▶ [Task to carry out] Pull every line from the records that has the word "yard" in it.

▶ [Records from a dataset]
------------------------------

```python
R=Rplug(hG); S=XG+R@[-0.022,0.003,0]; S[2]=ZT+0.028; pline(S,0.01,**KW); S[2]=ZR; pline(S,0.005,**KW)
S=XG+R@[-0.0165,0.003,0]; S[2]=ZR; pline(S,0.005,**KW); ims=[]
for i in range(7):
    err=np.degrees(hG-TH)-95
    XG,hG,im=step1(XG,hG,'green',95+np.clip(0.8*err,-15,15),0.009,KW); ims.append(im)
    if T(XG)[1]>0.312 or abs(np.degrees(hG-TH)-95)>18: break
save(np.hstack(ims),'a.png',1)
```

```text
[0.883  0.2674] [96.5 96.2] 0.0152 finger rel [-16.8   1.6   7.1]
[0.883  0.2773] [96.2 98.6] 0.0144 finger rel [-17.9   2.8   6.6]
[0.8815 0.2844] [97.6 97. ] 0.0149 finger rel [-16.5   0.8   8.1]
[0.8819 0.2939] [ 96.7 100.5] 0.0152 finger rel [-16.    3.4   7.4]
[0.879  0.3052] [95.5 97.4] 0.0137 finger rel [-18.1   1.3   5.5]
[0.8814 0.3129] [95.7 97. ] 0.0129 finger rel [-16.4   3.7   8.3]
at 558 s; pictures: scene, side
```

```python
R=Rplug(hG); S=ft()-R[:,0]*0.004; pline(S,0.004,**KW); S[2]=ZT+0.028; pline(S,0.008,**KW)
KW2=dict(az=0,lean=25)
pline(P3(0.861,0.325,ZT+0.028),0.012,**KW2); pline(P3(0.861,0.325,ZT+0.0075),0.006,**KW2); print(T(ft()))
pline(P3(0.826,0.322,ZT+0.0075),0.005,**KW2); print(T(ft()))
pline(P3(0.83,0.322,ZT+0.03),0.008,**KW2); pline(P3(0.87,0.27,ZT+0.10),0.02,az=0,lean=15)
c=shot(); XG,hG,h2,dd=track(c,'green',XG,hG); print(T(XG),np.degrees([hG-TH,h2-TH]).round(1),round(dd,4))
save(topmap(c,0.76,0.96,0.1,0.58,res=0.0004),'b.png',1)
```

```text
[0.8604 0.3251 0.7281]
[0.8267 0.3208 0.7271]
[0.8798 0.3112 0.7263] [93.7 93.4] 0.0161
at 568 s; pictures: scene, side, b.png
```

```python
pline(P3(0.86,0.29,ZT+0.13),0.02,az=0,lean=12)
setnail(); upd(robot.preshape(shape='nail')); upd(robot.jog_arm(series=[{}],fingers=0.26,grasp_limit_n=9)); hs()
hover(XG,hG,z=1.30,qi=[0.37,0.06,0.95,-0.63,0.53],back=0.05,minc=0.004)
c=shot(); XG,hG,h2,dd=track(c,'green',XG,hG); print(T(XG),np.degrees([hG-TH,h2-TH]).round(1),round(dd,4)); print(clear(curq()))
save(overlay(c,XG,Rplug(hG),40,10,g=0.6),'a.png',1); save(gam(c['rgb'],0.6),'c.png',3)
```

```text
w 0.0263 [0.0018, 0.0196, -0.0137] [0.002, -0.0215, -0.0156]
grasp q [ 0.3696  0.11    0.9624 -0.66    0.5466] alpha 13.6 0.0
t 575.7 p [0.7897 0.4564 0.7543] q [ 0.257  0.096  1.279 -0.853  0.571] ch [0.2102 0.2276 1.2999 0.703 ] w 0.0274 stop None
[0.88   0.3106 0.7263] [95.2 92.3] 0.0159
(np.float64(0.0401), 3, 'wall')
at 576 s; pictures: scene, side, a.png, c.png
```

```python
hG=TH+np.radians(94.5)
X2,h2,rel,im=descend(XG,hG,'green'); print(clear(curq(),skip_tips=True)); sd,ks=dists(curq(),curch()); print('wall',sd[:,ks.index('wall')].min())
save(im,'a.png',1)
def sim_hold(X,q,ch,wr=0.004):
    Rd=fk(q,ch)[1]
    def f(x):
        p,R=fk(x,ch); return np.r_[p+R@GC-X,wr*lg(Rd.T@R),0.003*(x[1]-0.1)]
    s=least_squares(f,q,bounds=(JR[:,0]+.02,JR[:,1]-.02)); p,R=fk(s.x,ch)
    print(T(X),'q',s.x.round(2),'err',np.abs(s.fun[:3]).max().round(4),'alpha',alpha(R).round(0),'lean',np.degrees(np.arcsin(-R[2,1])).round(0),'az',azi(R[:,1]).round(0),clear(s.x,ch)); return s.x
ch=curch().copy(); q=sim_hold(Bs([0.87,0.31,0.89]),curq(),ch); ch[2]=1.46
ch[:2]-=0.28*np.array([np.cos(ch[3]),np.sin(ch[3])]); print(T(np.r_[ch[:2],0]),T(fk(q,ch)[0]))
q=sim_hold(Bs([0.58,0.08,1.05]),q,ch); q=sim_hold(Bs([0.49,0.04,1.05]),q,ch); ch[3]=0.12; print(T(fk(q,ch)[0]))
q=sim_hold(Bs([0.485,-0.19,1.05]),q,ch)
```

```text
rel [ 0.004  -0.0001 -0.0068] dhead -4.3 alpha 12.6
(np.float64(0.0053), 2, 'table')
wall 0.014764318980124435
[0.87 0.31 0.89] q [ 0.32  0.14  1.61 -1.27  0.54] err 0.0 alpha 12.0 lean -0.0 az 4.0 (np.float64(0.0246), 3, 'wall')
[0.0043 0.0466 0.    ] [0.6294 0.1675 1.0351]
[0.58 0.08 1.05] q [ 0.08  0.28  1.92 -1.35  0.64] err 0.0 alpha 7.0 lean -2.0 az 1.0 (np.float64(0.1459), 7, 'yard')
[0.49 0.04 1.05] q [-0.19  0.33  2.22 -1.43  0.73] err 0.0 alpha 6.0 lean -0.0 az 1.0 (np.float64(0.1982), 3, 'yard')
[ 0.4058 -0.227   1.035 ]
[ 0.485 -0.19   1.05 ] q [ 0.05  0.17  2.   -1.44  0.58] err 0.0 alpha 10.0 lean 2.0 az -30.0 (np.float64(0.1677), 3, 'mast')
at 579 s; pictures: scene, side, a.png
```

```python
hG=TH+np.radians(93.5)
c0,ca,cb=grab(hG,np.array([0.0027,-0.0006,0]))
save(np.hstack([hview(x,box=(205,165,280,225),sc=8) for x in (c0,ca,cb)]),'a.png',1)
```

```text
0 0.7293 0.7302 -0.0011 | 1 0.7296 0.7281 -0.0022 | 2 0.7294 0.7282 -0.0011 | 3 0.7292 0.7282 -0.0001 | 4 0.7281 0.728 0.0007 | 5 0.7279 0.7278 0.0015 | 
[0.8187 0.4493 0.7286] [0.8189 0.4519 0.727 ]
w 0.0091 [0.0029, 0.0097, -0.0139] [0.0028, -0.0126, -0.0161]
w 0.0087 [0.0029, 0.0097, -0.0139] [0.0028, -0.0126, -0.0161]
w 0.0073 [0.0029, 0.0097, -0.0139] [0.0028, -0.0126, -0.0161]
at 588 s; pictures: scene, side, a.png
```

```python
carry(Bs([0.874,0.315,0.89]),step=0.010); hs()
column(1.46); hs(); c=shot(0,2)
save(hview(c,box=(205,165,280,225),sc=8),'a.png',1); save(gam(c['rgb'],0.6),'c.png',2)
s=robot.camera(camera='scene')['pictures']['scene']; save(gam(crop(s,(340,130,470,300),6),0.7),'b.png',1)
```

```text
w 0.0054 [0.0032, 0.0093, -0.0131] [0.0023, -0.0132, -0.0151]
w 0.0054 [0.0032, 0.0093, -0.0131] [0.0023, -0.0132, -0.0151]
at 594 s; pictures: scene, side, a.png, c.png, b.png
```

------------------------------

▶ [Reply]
[0.58 0.08 1.05] q [ 0.08  0.28  1.92 -1.35  0.64] err 0.0 alpha 7.0 lean -2.0 az 1.0 (np.float64(0.1459), 7, 'yard')
[0.49 0.04 1.05] q [-0.19  0.33  2.22 -1.43  0.73] err 0.0 alpha 6.0 lean -0.0 az 1.0 (np.float64(0.1982), 3, 'yard')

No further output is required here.